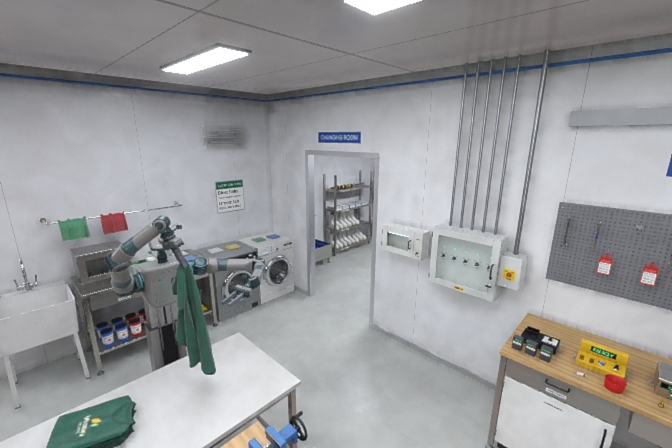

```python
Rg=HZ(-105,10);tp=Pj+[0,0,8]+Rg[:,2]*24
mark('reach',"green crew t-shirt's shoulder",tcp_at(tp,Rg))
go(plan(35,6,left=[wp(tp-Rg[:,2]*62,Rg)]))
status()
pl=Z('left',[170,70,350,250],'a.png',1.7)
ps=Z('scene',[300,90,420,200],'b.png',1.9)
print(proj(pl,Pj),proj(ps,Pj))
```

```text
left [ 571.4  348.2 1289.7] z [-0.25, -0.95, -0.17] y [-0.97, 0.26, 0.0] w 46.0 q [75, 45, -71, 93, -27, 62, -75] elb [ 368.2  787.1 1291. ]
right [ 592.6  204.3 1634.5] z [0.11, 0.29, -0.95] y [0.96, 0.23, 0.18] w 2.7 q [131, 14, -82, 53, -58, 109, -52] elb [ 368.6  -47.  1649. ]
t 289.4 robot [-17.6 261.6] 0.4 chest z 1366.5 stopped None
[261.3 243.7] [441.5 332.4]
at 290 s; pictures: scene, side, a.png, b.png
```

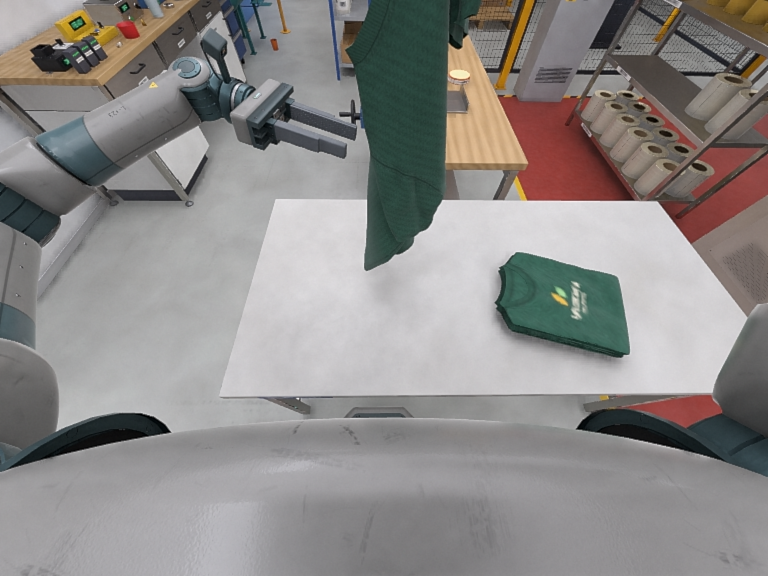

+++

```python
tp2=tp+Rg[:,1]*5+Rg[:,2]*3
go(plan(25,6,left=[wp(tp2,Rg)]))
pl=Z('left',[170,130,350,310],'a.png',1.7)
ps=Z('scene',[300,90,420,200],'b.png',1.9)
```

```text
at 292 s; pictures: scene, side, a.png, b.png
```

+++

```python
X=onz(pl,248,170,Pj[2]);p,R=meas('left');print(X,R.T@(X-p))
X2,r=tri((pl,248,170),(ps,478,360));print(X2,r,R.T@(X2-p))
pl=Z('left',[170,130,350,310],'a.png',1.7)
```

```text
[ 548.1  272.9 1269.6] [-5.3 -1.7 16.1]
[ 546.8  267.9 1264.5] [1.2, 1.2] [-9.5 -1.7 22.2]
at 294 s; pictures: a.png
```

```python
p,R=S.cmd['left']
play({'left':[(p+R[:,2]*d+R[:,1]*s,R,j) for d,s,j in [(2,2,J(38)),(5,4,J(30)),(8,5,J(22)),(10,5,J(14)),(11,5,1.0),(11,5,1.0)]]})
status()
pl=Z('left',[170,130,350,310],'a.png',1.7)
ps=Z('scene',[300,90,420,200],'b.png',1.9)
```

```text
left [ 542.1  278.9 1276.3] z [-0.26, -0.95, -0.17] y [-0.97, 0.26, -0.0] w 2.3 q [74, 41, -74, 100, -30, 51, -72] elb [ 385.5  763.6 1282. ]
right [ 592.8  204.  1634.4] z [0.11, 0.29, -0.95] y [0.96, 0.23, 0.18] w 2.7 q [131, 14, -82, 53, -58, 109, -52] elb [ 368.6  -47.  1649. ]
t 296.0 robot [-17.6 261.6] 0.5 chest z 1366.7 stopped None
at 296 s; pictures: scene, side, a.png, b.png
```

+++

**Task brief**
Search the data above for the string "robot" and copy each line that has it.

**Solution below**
t 289.4 robot [-17.6 261.6] 0.4 chest z 1366.5 stopped None
t 296.0 robot [-17.6 261.6] 0.5 chest z 1366.7 stopped None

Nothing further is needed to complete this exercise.